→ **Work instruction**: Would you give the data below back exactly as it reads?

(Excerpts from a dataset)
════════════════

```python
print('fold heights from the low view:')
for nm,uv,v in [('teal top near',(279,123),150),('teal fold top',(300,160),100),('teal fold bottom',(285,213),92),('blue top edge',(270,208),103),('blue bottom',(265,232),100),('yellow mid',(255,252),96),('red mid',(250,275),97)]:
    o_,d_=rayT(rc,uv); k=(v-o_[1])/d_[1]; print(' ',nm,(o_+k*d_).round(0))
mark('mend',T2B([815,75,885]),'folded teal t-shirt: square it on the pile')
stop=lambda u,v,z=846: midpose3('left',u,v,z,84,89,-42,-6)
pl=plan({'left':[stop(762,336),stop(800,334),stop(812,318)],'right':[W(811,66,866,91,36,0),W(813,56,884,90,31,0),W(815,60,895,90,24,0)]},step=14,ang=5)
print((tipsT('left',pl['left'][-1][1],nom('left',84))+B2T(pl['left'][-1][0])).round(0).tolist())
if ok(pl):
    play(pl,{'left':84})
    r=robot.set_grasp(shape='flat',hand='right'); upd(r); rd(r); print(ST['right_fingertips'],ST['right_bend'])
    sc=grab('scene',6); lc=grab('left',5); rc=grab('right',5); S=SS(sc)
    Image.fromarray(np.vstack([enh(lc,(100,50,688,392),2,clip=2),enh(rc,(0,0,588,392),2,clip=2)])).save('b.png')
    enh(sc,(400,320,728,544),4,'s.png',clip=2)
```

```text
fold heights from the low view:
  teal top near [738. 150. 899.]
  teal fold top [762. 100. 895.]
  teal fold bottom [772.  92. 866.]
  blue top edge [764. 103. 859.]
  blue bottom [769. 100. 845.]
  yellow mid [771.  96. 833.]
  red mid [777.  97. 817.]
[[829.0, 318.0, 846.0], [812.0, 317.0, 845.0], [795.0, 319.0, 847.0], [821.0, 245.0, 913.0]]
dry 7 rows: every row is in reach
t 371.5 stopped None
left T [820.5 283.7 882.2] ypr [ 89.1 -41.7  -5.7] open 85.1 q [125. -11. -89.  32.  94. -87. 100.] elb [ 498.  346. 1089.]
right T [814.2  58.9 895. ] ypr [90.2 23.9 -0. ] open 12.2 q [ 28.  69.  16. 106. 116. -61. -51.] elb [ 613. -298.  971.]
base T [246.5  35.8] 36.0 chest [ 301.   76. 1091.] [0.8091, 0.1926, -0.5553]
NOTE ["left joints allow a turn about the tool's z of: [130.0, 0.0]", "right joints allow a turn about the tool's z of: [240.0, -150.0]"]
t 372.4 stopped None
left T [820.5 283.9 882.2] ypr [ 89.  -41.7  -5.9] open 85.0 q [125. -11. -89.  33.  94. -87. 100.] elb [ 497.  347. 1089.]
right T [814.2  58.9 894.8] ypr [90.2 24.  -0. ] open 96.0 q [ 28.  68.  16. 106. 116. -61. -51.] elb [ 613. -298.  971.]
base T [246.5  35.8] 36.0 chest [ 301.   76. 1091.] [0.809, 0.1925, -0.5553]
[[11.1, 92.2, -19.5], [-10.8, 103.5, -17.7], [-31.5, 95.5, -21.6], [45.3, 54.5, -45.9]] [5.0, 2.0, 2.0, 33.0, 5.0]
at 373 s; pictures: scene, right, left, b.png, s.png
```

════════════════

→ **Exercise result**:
```python
print('fold heights from the low view:')
for nm,uv,v in [('teal top near',(279,123),150),('teal fold top',(300,160),100),('teal fold bottom',(285,213),92),('blue top edge',(270,208),103),('blue bottom',(265,232),100),('yellow mid',(255,252),96),('red mid',(250,275),97)]:
    o_,d_=rayT(rc,uv); k=(v-o_[1])/d_[1]; print(' ',nm,(o_+k*d_).round(0))
mark('mend',T2B([815,75,885]),'folded teal t-shirt: square it on the pile')
stop=lambda u,v,z=846: midpose3('left',u,v,z,84,89,-42,-6)
pl=plan({'left':[stop(762,336),stop(800,334),stop(812,318)],'right':[W(811,66,866,91,36,0),W(813,56,884,90,31,0),W(815,60,895,90,24,0)]},step=14,ang=5)
print((tipsT('left',pl['left'][-1][1],nom('left',84))+B2T(pl['left'][-1][0])).round(0).tolist())
if ok(pl):
    play(pl,{'left':84})
    r=robot.set_grasp(shape='flat',hand='right'); upd(r); rd(r); print(ST['right_fingertips'],ST['right_bend'])
    sc=grab('scene',6); lc=grab('left',5); rc=grab('right',5); S=SS(sc)
    Image.fromarray(np.vstack([enh(lc,(100,50,688,392),2,clip=2),enh(rc,(0,0,588,392),2,clip=2)])).save('b.png')
    enh(sc,(400,320,728,544),4,'s.png',clip=2)
```

```text
fold heights from the low view:
  teal top near [738. 150. 899.]
  teal fold top [762. 100. 895.]
  teal fold bottom [772.  92. 866.]
  blue top edge [764. 103. 859.]
  blue bottom [769. 100. 845.]
  yellow mid [771.  96. 833.]
  red mid [777.  97. 817.]
[[829.0, 318.0, 846.0], [812.0, 317.0, 845.0], [795.0, 319.0, 847.0], [821.0, 245.0, 913.0]]
dry 7 rows: every row is in reach
t 371.5 stopped None
left T [820.5 283.7 882.2] ypr [ 89.1 -41.7  -5.7] open 85.1 q [125. -11. -89.  32.  94. -87. 100.] elb [ 498.  346. 1089.]
right T [814.2  58.9 895. ] ypr [90.2 23.9 -0. ] open 12.2 q [ 28.  69.  16. 106. 116. -61. -51.] elb [ 613. -298.  971.]
base T [246.5  35.8] 36.0 chest [ 301.   76. 1091.] [0.8091, 0.1926, -0.5553]
NOTE ["left joints allow a turn about the tool's z of: [130.0, 0.0]", "right joints allow a turn about the tool's z of: [240.0, -150.0]"]
t 372.4 stopped None
left T [820.5 283.9 882.2] ypr [ 89.  -41.7  -5.9] open 85.0 q [125. -11. -89.  33.  94. -87. 100.] elb [ 497.  347. 1089.]
right T [814.2  58.9 894.8] ypr [90.2 24.  -0. ] open 96.0 q [ 28.  68.  16. 106. 116. -61. -51.] elb [ 613. -298.  971.]
base T [246.5  35.8] 36.0 chest [ 301.   76. 1091.] [0.809, 0.1925, -0.5553]
[[11.1, 92.2, -19.5], [-10.8, 103.5, -17.7], [-31.5, 95.5, -21.6], [45.3, 54.5, -45.9]] [5.0, 2.0, 2.0, 33.0, 5.0]
at 373 s; pictures: scene, right, left, b.png, s.png
```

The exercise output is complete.